Jason Suttie Speaks up About Robbery Acquittal Case

Jason Suttie Speaks up About Robbery Acquittal Case

A world champion Thai kickboxer six times over, Jason Suttie's name and reputation as one of New Zealand's best-ever fighters precedes him. Now a well-known and respected trainer at his ETK Gym, as well as one of NZ's top Thai kickboxing fight promoters, Suttie has spent the past 15 months under the dark cloud of serious accusations. Charged with aggravated robbery and blackmail by a fellow kickboxer, Suttie and three others were finally acquitted of all charges on Friday, August 6, 2010, after a week-long trial at the High Court in Auckland. Taking just under two hours to deliberate on the matter, a jury of their peers acquitted all four men, ending more than a year of restrictions and costly suspense for the defendants.

Photo by  Crispin Anderlini

Photo by Crispin Anderlini

From the time the charges were laid, and up until the recent acquittal, rumours have been winging their way from quiet places of private conversation to the busy and bright public landscape of social media sites. What actually happened? Who did what, and when? Why did it happen at all? How has it affected them, and how has it affected the Thai kickboxing scene?

"To quell all rumours surrounding the issue, I want the fight community to know what happened," Suttie says. "To cut a long story short - I stepped in to help settle a dispute over an unpaid debt between two people I regarded as friends. Unbeknown to me, one of them had an ulterior motive for me being involved, and the good deed quickly backfired."

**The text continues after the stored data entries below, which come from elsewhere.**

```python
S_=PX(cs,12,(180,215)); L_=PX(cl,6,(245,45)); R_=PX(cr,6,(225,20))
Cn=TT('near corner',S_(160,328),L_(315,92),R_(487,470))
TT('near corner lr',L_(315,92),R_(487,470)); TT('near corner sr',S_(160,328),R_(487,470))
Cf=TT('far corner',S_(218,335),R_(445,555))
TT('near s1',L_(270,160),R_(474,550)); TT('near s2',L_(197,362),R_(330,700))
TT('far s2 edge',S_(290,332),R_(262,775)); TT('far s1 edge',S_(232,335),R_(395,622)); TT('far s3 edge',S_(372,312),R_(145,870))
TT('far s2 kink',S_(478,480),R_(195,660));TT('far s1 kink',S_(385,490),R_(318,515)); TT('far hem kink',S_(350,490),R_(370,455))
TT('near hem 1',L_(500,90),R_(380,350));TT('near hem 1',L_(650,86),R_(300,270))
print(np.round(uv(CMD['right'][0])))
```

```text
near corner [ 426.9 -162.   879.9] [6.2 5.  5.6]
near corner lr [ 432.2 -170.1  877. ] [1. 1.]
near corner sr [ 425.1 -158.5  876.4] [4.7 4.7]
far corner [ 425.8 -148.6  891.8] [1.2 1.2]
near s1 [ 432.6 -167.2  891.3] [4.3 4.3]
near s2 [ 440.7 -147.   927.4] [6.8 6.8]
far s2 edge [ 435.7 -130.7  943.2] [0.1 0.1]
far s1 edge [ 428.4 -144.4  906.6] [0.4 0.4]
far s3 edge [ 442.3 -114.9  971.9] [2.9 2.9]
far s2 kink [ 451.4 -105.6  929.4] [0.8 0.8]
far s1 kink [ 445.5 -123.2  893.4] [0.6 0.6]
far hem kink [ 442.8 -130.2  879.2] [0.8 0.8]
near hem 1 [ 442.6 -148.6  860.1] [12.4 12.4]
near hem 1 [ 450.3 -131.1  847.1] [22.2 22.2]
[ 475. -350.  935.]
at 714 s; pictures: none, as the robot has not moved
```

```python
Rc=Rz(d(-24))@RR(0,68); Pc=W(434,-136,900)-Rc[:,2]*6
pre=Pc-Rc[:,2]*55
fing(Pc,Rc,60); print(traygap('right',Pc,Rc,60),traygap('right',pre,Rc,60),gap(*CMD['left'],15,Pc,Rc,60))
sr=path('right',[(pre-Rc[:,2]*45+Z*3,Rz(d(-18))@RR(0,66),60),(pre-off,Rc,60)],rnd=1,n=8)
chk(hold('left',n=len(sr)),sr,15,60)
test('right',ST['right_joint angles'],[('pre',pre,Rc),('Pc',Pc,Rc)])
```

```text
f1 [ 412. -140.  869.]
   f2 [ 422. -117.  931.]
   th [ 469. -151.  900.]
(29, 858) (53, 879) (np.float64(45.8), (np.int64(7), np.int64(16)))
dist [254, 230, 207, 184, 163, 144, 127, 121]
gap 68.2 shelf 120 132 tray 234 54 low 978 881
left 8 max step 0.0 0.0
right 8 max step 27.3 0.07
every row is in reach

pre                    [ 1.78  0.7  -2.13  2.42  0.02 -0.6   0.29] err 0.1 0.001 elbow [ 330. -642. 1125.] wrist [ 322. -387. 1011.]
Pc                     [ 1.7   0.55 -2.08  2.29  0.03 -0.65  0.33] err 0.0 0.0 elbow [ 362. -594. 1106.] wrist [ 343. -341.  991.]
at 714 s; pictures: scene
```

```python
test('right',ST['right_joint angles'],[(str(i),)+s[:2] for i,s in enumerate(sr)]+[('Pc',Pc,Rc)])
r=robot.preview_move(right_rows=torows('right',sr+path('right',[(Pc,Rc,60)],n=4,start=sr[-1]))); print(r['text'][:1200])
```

A meeting was called by the complainant on March 26, 2009, to resolve the issue, and proceeded without incident. However, according to the complainant, he was then "beaten up by three people, robbed, and told to leave town," Suttie says about the charges that were levelled against him.
"He went to the police with his story. The police [apparently] didn't follow proper protocol in not conducting an immediate investigation - and a month later, based only on the story told by the complainant, we were charged with aggravated robbery and blackmail: all four of us. Fifteen months later we had a one-week trial in the High Court."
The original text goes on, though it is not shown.